I love a good ghost story, and this novel has four of them. Aubrey Lamb inherits her father’s stake in a sizable farm in Tennessee, and when she arrives there, four ghosts are watching and observing her. Meet Aubrey’s ancestors. This is an epic family drama with a twist—the characters driving the narrative are both the living and the dead. I loved the concept of this novel; the writing was witty, fresh and propulsive; and I couldn’t get the ghosts out of my head. Apparently, the dead are relentless gossips, or at least the dead in this book are. For something a little different this summer, pick up The Great Wherever.

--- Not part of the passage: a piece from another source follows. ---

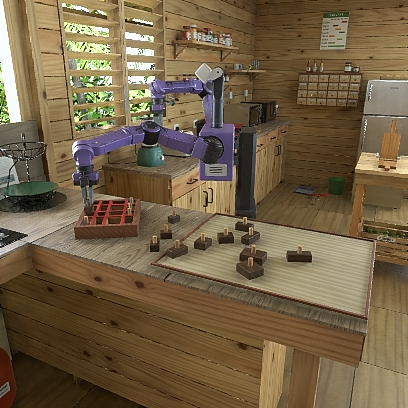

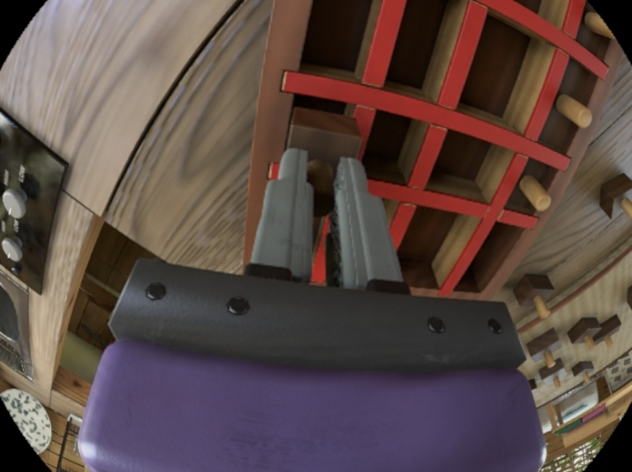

In 1997, Alex and Ana vanished for 36 hours. When they returned, the two six-year-olds described what sounded like an alien abduction. From there came instant fame, interviews, TV appearances and a friendship formed by their shared experience, but what really happened? Now it’s the present day and a mysterious transmission being coined “The Signal” is alarming the world at large and reopening old wounds for Alex and Ana. Voyagers is Meg Charlton’s debut novel, and it may sound like a story too far out in outer space for you, but it’s grounded in themes of memory, friendship, identity and forgiveness. It puts the terrestrial in extraterrestrial. For a book that talks of aliens, it’s a very human novel with a lot of heart. Reminiscent of one of my favorite novels, Tomorrow, and Tomorrow, and Tomorrow, by Gabrielle Zevin, this coming-of-age tale is one I will look at fondly years from now on my bookshelf. Reading experiences like these are why I love writing this column, introducing you to a great book by a new voice you can’t stop talking about.

Who would have guessed that a true story about a game of chess could be so thrilling, tension- filled, twisty and page-turning. Ben Mezrich, bestselling author of The Accidental Billionaires and The Antisocial Network, sets the scene with vigor. It’s September 2022 and 19-year-old American chess prodigy Hans Niemann has defeated world champion Magnus Carlsen. A scandal ignites when Carlsen accuses Niemann of cheating. With classic Mezrich magic, we get a dramatic, well-researched narrative account based on hundreds of interviews, first-person sources and documents. While reading this cinematic story, you feel like you’re already watching the film that is currently in production. But this story dives into much more than just this singular chess game. We learn of this centuries-old game’s evolution into a high-stakes, billion-dollar industry and join in Mezrich’s fascination with brilliant minds who play in the gray area between right and wrong. It’s pure genius.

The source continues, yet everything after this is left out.